State Correctional Institution – Pine Grove
- Interactive map of State Correctional Institution – Pine Grove
- Location: 189 Fyock Rd, Indiana, Pennsylvania 15701;
- Status: Open
- Capacity: 1,196 (February 2018)
- Population: 1,113 (February 2018)
- Opened: January 9, 2001
- Managed by: Pennsylvania Department of Corrections
- Director: mark brothers
- Governor: Josh Shapiro
- Website: SCI Pine Grove

= State Correctional Institution – Pine Grove =

Prison in Pennsylvania, United States

The State Correctional Institution – Pine Grove is a Pennsylvania state prison located in White Township, Indiana County, Pennsylvania. The prison contains 19 buildings including 8 housing units. In December of 2025, Pine Grove held 888 inmates against a public capacity of 1,137 individuals, or 78.1%.
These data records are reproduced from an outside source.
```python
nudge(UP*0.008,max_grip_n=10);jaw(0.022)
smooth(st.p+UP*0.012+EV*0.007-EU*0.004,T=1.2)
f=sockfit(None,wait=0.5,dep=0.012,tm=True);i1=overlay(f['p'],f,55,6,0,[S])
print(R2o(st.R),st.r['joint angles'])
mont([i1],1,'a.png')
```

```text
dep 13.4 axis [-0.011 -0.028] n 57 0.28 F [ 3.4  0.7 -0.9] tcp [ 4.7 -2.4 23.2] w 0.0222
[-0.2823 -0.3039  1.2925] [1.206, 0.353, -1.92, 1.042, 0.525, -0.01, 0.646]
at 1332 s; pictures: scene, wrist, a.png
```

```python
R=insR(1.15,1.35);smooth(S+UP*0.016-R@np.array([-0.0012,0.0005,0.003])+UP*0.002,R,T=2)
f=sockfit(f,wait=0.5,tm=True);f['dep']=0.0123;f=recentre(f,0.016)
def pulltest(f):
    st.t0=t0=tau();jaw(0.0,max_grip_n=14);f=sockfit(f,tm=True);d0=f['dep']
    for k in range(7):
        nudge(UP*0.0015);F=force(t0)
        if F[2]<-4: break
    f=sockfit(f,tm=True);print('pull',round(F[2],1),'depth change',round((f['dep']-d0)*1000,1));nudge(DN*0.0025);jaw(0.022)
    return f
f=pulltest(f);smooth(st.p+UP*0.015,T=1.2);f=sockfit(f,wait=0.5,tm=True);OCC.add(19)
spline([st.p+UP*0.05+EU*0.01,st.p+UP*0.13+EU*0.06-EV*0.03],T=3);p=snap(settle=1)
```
Ground breaking for SCI Pine Grove occurred on May 11, 1998. The first inmates arrived on January 9, 2001. The prison cost $71 million and "emphasizes treatment and education". The prison runs the young offenders program and houses some of Pennsylvania's youngest inmates. 40% of the population is under 20. The average age is 38 years old. The prison temporarily held Jordan Brown when he was 12 years old.

On August 17, 2017, inmate Arthur Charles Martin, was found dead in his cell. He was serving time for a drug conviction.

On January 11, 2018, inmate Jeremy R. Smith was accused of assaulting four guards in the kitchen area.